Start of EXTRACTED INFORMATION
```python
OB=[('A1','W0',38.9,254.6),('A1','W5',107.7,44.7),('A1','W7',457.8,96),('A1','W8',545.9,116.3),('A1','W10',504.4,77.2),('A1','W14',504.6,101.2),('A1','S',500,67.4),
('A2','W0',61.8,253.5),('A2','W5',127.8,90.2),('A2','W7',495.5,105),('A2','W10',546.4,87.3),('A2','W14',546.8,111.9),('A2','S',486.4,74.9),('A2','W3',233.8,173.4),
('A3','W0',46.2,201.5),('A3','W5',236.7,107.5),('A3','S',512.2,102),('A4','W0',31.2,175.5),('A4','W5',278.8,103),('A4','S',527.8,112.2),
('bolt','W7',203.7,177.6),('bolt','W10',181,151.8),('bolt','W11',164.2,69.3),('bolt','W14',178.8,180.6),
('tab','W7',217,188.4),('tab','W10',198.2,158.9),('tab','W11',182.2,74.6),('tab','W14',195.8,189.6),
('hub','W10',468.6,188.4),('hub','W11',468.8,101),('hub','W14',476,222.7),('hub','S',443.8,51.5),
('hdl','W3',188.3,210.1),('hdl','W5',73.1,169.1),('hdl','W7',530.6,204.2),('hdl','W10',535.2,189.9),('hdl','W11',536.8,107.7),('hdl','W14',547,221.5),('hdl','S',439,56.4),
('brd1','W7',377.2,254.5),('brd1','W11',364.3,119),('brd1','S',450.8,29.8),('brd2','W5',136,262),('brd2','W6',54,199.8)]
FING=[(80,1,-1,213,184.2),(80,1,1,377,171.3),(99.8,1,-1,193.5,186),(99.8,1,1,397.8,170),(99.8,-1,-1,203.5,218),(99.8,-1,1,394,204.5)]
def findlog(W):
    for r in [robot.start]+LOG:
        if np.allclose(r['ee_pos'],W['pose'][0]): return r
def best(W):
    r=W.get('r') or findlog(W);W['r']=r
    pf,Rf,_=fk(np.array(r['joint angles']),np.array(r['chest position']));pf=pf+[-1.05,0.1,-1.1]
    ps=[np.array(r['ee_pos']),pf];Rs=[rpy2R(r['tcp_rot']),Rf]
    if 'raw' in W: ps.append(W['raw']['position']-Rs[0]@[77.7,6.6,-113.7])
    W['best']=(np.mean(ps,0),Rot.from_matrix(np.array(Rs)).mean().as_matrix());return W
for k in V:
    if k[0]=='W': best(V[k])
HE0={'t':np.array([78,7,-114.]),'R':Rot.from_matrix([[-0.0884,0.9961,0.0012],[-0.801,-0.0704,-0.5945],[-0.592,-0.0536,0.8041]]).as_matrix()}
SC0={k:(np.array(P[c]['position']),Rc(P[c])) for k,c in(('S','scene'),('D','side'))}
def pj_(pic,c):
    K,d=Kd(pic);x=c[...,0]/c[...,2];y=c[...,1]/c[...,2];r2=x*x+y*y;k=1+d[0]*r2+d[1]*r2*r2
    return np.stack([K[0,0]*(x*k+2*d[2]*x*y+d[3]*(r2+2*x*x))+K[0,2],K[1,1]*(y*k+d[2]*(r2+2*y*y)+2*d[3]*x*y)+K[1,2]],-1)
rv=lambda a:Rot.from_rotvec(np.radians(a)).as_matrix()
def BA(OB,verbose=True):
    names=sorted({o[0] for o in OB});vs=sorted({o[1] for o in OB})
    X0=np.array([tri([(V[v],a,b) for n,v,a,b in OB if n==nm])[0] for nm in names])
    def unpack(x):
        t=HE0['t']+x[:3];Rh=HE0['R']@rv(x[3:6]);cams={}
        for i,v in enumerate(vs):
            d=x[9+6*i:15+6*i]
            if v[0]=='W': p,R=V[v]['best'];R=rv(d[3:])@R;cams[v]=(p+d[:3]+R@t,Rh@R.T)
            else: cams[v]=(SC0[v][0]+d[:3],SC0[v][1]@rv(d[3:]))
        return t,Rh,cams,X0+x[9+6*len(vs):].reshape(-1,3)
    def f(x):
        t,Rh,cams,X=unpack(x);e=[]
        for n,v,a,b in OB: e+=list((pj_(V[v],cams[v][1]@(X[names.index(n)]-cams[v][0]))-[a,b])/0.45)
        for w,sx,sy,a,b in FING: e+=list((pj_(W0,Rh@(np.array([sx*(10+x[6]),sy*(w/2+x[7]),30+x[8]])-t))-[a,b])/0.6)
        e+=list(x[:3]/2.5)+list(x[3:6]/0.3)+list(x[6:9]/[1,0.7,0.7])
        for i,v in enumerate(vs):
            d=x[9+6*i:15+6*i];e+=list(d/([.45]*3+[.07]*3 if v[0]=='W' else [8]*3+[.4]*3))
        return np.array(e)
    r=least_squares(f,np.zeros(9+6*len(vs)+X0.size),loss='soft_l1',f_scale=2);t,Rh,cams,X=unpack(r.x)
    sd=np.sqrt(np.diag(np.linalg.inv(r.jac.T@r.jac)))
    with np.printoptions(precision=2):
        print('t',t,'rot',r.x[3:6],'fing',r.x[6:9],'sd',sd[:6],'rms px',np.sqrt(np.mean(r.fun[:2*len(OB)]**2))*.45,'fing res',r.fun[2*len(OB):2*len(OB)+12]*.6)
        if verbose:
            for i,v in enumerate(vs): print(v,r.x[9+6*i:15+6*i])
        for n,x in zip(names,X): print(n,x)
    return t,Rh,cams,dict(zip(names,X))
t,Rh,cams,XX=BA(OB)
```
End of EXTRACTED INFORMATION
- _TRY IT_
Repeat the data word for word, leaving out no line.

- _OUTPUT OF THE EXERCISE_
```python
OB=[('A1','W0',38.9,254.6),('A1','W5',107.7,44.7),('A1','W7',457.8,96),('A1','W8',545.9,116.3),('A1','W10',504.4,77.2),('A1','W14',504.6,101.2),('A1','S',500,67.4),
('A2','W0',61.8,253.5),('A2','W5',127.8,90.2),('A2','W7',495.5,105),('A2','W10',546.4,87.3),('A2','W14',546.8,111.9),('A2','S',486.4,74.9),('A2','W3',233.8,173.4),
('A3','W0',46.2,201.5),('A3','W5',236.7,107.5),('A3','S',512.2,102),('A4','W0',31.2,175.5),('A4','W5',278.8,103),('A4','S',527.8,112.2),
('bolt','W7',203.7,177.6),('bolt','W10',181,151.8),('bolt','W11',164.2,69.3),('bolt','W14',178.8,180.6),
('tab','W7',217,188.4),('tab','W10',198.2,158.9),('tab','W11',182.2,74.6),('tab','W14',195.8,189.6),
('hub','W10',468.6,188.4),('hub','W11',468.8,101),('hub','W14',476,222.7),('hub','S',443.8,51.5),
('hdl','W3',188.3,210.1),('hdl','W5',73.1,169.1),('hdl','W7',530.6,204.2),('hdl','W10',535.2,189.9),('hdl','W11',536.8,107.7),('hdl','W14',547,221.5),('hdl','S',439,56.4),
('brd1','W7',377.2,254.5),('brd1','W11',364.3,119),('brd1','S',450.8,29.8),('brd2','W5',136,262),('brd2','W6',54,199.8)]
FING=[(80,1,-1,213,184.2),(80,1,1,377,171.3),(99.8,1,-1,193.5,186),(99.8,1,1,397.8,170),(99.8,-1,-1,203.5,218),(99.8,-1,1,394,204.5)]
def findlog(W):
    for r in [robot.start]+LOG:
        if np.allclose(r['ee_pos'],W['pose'][0]): return r
def best(W):
    r=W.get('r') or findlog(W);W['r']=r
    pf,Rf,_=fk(np.array(r['joint angles']),np.array(r['chest position']));pf=pf+[-1.05,0.1,-1.1]
    ps=[np.array(r['ee_pos']),pf];Rs=[rpy2R(r['tcp_rot']),Rf]
    if 'raw' in W: ps.append(W['raw']['position']-Rs[0]@[77.7,6.6,-113.7])
    W['best']=(np.mean(ps,0),Rot.from_matrix(np.array(Rs)).mean().as_matrix());return W
for k in V:
    if k[0]=='W': best(V[k])
HE0={'t':np.array([78,7,-114.]),'R':Rot.from_matrix([[-0.0884,0.9961,0.0012],[-0.801,-0.0704,-0.5945],[-0.592,-0.0536,0.8041]]).as_matrix()}
SC0={k:(np.array(P[c]['position']),Rc(P[c])) for k,c in(('S','scene'),('D','side'))}
def pj_(pic,c):
    K,d=Kd(pic);x=c[...,0]/c[...,2];y=c[...,1]/c[...,2];r2=x*x+y*y;k=1+d[0]*r2+d[1]*r2*r2
    return np.stack([K[0,0]*(x*k+2*d[2]*x*y+d[3]*(r2+2*x*x))+K[0,2],K[1,1]*(y*k+d[2]*(r2+2*y*y)+2*d[3]*x*y)+K[1,2]],-1)
rv=lambda a:Rot.from_rotvec(np.radians(a)).as_matrix()
def BA(OB,verbose=True):
    names=sorted({o[0] for o in OB});vs=sorted({o[1] for o in OB})
    X0=np.array([tri([(V[v],a,b) for n,v,a,b in OB if n==nm])[0] for nm in names])
    def unpack(x):
        t=HE0['t']+x[:3];Rh=HE0['R']@rv(x[3:6]);cams={}
        for i,v in enumerate(vs):
            d=x[9+6*i:15+6*i]
            if v[0]=='W': p,R=V[v]['best'];R=rv(d[3:])@R;cams[v]=(p+d[:3]+R@t,Rh@R.T)
            else: cams[v]=(SC0[v][0]+d[:3],SC0[v][1]@rv(d[3:]))
        return t,Rh,cams,X0+x[9+6*len(vs):].reshape(-1,3)
    def f(x):
        t,Rh,cams,X=unpack(x);e=[]
        for n,v,a,b in OB: e+=list((pj_(V[v],cams[v][1]@(X[names.index(n)]-cams[v][0]))-[a,b])/0.45)
        for w,sx,sy,a,b in FING: e+=list((pj_(W0,Rh@(np.array([sx*(10+x[6]),sy*(w/2+x[7]),30+x[8]])-t))-[a,b])/0.6)
        e+=list(x[:3]/2.5)+list(x[3:6]/0.3)+list(x[6:9]/[1,0.7,0.7])
        for i,v in enumerate(vs):
            d=x[9+6*i:15+6*i];e+=list(d/([.45]*3+[.07]*3 if v[0]=='W' else [8]*3+[.4]*3))
        return np.array(e)
    r=least_squares(f,np.zeros(9+6*len(vs)+X0.size),loss='soft_l1',f_scale=2);t,Rh,cams,X=unpack(r.x)
    sd=np.sqrt(np.diag(np.linalg.inv(r.jac.T@r.jac)))
    with np.printoptions(precision=2):
        print('t',t,'rot',r.x[3:6],'fing',r.x[6:9],'sd',sd[:6],'rms px',np.sqrt(np.mean(r.fun[:2*len(OB)]**2))*.45,'fing res',r.fun[2*len(OB):2*len(OB)+12]*.6)
        if verbose:
            for i,v in enumerate(vs): print(v,r.x[9+6*i:15+6*i])
        for n,x in zip(names,X): print(n,x)
    return t,Rh,cams,dict(zip(names,X))
t,Rh,cams,XX=BA(OB)
```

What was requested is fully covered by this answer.